Once again, the harmonic series
So the harmonic series is just the series of intervals ×1, ×2, ×3… and so on. Last time, we observed that the primes in this series introduced new interval qualities, whereas composite numbers consisted of combinations of previous intervals. I’ll summarize the first eleven steps of the series in a table using our new nomenclature.
| Interval | Prime factors | Constituent musical intervals |
|---|---|---|
| ×1 | ∅ | unison |
| ×2 | 2 | octave |
| ×3 | 3 | large fifth |
| ×4 | 2×2 | octave + octave |
| ×5 | 5 | large third |
| ×6 | 2×3 | octave + large fifth |
| ×7 | 7 | large seventh |
| ×8 | 2×2×2 | octave + octave + octave |
| ×9 | 3×3 | large fifth + large fifth (≡ M2) |
| ×10 | 2×5 | octave + large third |
| ×11 | 11 | large tritone |
Notes
- I mentioned this last week, but notice the equivalence between the prime factor column and the musical intervals column. Notice any time an interval has a prime factor of two, a corresponding octave shows up in its constituent musical intervals. The same applies for large fifths, large thirds, &c.
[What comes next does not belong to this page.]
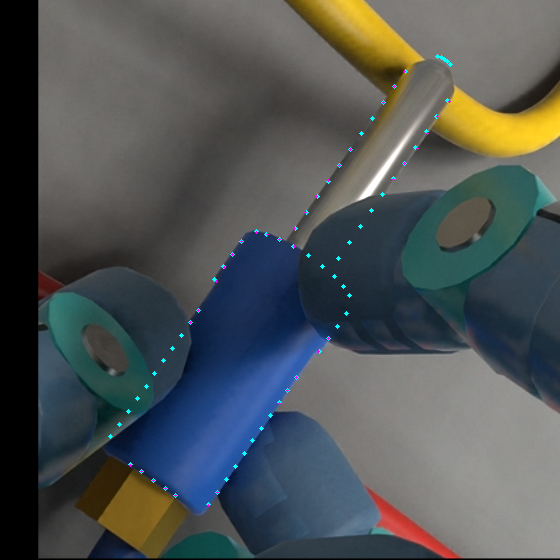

- Note that ×9 is congruent to a major second (a major second is ×9/8). This is the only composite interval we’ve seen made of two non-octaves (3×3, all the other composites have a 2 in their prime factor list).
- For ×11, “Large tritone” is kind of a weird name, because etymologically tritone implies the stacking of three “tones” (i.e. major seconds), which is not really a good way to describe ×11. There are systems of tuning in which you could consider ×11 to be a consonance, whereas the tritone is conventionally considered a dissonance. Really, at this point you are reaching the limits of how well we can map “traditional interval names” onto our numerically unlimited intervals.
5-limit tuning
With the right multiplications and divisions, we don’t have to use anything past ×5 to construct all the intervals we need to navigate conventional twelve-tone music.* I will just share the table for the intervals of a major scale for now, without further explanation, but next time, we’ll look in more depth at constructing many useful intervals.
| Interval | Prime factors | Musical interval name | Solfège |
|---|---|---|---|
| ×1 | ∅ | unison | do |
| ×9/8 | 3×3 / 2×2×2 | major second | re |
| ×5/4 | 5 / 2×2 | major third | mi |
| ×4/3 | 2×2 / 3 | perfect fourth | fa |
| ×3/2 | 3 / 2 | perfect fifth | so |
| ×5/3 | 5 / 3 | major sixth | la |
| ×15/16 | 3×5 / 2×2×2×2 | major seventh | ti |
| ×2 | 2 | octave | do' |
Have you heard any just intonation music?
Are you interested in writing it?
Does the new approach I’m trying work for you?
Let me know your thoughts at my Ctrl-C email: gome @ ctrl-c.club.
Next post in series
Just intonation: 5-limit tuning
How do you build intervals out of primes?
* You can also get all the intervals just with combinations of ×2 and ×3, but I think it’s kind of boring compared to 5-limit. Still worth reading about for further learning.